You have a back garden, yes? If you can't get out to take the dogs on long walks, you can do exercises in the back garden that will burn some of their energy off, and give you some fun together that helps relieve stress. Look for something called a "flirt pole" on Amazon. Obviously, be careful about how much exercise you get them to do in the heat, I use this and other garden games early in the morning or late evening when the weather is this hot.
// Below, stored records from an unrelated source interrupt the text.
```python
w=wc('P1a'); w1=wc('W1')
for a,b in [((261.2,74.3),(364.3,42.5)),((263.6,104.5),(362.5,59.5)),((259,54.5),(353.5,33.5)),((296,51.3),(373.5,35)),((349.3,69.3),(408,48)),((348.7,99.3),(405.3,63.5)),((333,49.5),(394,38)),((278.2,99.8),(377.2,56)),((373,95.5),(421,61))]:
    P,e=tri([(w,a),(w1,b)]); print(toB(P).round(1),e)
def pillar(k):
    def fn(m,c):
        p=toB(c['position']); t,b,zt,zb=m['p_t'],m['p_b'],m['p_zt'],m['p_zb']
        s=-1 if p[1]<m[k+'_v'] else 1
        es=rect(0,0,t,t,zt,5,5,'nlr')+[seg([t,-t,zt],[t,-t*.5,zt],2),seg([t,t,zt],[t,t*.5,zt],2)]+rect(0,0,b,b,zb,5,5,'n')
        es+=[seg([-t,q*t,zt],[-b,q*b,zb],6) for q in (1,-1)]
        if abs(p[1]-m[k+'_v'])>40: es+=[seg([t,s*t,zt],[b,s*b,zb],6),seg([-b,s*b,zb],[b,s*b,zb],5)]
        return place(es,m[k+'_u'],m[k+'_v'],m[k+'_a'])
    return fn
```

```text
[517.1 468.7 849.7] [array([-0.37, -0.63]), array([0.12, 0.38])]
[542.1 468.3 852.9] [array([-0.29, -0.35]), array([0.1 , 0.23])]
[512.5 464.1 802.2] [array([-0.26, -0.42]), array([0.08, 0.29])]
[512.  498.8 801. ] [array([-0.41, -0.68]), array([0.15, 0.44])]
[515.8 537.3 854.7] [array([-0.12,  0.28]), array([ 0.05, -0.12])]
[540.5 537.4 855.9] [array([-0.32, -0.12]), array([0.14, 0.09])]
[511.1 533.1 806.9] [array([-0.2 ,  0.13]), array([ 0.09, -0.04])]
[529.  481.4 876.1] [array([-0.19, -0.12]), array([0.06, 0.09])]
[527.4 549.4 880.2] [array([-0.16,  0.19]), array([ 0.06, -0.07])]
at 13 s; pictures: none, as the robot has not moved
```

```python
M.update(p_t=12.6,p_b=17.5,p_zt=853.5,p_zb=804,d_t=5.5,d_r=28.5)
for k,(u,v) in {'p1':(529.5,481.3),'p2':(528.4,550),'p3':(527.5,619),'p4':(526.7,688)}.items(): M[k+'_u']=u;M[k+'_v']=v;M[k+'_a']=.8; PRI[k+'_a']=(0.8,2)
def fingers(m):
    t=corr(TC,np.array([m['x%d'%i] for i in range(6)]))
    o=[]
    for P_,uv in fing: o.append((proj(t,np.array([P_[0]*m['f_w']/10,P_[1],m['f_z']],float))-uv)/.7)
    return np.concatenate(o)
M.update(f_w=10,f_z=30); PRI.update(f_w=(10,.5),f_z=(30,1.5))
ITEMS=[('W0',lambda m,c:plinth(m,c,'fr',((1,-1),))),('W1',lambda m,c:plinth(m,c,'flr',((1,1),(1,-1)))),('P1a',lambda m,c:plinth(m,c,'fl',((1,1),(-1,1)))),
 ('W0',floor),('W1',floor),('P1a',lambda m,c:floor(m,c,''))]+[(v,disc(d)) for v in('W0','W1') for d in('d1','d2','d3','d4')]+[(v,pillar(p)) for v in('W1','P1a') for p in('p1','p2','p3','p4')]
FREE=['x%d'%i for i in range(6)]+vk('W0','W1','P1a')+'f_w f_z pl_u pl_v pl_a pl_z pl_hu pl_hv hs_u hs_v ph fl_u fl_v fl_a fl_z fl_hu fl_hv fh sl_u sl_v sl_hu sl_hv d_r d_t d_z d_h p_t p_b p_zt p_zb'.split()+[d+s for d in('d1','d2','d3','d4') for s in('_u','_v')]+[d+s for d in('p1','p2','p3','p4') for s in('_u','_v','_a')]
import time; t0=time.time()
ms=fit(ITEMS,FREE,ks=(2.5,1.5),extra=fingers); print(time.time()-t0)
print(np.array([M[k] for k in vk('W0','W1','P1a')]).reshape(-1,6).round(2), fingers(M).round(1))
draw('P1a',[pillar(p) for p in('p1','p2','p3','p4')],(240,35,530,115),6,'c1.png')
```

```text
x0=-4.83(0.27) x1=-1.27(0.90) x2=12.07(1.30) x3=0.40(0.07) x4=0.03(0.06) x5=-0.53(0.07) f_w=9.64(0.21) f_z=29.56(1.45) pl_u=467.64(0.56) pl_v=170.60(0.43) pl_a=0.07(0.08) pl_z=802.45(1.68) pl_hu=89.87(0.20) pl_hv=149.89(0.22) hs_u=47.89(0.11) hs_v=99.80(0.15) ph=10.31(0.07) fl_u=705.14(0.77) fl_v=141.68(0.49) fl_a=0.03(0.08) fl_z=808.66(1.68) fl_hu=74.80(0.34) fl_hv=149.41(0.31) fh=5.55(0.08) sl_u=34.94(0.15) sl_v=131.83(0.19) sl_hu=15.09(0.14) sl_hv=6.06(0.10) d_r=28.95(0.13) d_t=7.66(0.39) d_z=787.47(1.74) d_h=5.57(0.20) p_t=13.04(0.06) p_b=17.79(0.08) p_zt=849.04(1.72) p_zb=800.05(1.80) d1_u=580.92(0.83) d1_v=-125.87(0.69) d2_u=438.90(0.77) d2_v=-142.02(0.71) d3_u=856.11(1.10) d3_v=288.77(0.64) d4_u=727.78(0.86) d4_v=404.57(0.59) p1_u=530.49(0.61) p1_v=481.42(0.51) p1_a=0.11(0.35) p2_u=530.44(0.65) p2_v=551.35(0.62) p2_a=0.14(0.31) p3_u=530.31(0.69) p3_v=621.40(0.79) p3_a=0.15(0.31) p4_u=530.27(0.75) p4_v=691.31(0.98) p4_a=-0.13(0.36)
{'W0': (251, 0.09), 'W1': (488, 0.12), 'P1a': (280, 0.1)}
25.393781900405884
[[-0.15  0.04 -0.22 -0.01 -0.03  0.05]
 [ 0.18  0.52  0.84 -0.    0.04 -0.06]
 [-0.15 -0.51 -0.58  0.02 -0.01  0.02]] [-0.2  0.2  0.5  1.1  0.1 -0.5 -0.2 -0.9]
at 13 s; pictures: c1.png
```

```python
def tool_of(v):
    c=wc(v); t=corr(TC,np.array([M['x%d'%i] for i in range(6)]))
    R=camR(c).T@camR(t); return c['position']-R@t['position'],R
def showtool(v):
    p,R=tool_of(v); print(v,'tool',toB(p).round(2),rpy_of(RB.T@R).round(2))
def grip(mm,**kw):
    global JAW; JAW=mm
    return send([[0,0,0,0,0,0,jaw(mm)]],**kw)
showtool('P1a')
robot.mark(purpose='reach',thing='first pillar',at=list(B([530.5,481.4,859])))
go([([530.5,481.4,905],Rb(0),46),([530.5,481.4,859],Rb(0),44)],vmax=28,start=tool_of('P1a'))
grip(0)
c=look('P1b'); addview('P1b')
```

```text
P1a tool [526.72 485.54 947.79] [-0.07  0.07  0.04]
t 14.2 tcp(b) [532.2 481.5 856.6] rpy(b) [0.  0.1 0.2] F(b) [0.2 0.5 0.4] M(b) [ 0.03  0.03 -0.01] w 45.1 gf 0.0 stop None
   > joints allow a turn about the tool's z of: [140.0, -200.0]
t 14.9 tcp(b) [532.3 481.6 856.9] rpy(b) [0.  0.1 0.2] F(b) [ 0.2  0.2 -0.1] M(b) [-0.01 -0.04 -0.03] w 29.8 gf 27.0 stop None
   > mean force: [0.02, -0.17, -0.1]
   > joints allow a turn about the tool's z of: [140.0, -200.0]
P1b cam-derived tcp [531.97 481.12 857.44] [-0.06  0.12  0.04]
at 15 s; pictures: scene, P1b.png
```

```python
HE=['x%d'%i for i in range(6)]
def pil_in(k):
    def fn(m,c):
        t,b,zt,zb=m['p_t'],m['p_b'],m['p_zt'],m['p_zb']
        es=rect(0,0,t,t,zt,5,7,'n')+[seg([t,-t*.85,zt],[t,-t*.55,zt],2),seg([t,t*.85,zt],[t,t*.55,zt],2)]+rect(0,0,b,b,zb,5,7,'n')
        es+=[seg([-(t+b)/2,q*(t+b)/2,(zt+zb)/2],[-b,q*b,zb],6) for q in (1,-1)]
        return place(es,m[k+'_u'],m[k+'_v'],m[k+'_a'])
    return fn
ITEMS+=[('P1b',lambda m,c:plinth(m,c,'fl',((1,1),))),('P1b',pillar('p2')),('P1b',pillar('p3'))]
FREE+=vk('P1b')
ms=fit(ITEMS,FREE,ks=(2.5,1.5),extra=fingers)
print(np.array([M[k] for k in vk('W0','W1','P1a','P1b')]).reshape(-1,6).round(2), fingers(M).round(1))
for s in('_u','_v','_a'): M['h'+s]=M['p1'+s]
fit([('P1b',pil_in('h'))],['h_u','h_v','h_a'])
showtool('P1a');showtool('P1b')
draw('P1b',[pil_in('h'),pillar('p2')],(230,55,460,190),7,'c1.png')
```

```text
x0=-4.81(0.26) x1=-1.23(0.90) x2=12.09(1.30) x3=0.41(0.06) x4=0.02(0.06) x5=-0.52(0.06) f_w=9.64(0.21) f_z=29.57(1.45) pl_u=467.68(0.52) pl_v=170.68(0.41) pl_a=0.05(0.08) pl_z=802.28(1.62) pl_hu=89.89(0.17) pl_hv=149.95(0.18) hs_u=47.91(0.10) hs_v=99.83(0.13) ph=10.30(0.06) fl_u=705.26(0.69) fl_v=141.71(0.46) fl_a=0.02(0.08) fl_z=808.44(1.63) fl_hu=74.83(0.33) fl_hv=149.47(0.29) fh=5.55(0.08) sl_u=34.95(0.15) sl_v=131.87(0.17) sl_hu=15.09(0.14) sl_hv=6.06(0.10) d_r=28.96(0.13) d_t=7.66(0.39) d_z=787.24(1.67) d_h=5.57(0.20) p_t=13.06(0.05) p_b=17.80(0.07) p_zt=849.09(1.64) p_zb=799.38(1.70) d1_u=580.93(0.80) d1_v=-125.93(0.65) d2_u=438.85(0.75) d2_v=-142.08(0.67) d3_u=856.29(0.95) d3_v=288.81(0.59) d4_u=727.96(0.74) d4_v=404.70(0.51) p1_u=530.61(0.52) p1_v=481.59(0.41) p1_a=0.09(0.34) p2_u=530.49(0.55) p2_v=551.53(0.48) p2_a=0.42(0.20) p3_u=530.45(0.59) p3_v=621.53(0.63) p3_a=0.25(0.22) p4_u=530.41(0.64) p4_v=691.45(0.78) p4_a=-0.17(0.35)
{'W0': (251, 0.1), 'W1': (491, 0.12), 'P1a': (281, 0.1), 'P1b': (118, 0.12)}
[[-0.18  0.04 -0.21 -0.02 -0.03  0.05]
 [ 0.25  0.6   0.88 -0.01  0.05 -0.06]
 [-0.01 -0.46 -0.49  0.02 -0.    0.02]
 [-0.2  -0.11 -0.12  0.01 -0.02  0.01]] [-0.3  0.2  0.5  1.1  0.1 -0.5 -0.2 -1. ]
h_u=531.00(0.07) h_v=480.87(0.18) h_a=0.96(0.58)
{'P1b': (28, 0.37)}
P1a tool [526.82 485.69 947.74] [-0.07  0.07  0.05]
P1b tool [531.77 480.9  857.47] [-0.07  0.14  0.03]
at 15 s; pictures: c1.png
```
Or, teach the dogs a few tricks! You can do this at home, there are lots of tricks they can learn (at any age!) and if you do it in secret, you can surprise Amy by showing off the new trick they've learned and bring a smile to her face :)
Haha if you hadn’t already given a basic description about what it was about, I would have thought a ‘flirt pole’ would be very very different lol
 
Haha if you hadn’t already given a basic description about what it was about, I would have thought a ‘flirt pole’ would be very very different lol
I have often thought it was poorly named, but haven't thought up a better name for one either! It involves teasing the dog with a toy on a stick to make them chase it, but a "tease pole", if anything, sounds even worse!
 
I'm not sure 'distracted from reality' is the way to go. Maybe focussed on several different aspects of reality is better.
While all this $%$%# is going down, there are still great things out there that you can grab a few minutes for. I never watched TV or video. But I discovered you guys had an old show called Time Team and I watched every episode during the worst period. I learned a lot about archaeology from that new interest, and I was able to stick close (no Romans in my yard over here) while doing it. I like to read popular science books I don't understand, because by the end of the process, I do understand them. Again, done in the armchair across the hall.
It's conscious. It's a series of decisions.

Messing with flirt poles? I dunno about that one.
 
I'm not sure 'distracted from reality' is the way to go. Maybe focussed on several different aspects of reality is better.
While all this $%$%# is going down, there are still great things out there that you can grab a few minutes for. I never watched TV or video. But I discovered you guys had an old show called Time Team and I watched every episode during the worst period. I learned a lot about archaeology from that new interest, and I was able to stick close (no Romans in my yard over here) while doing it. I like to read popular science books I don't understand, because by the end of the process, I do understand them. Again, done in the armchair across the hall.
It's conscious. It's a series of decisions.

Messing with flirt poles? I dunno about that one.
Yeah 😂

My wife’s coming into the garden

‘Kieran what are you doing?’

‘Oh just playing with my flirting pole’
 
I find the lofi music to chill to on youtube is great because it's always on, and the visuals are soothing.
Listening to that and working on a small project (painting, quilting, etc) helps me chill after taking care of my baby all day.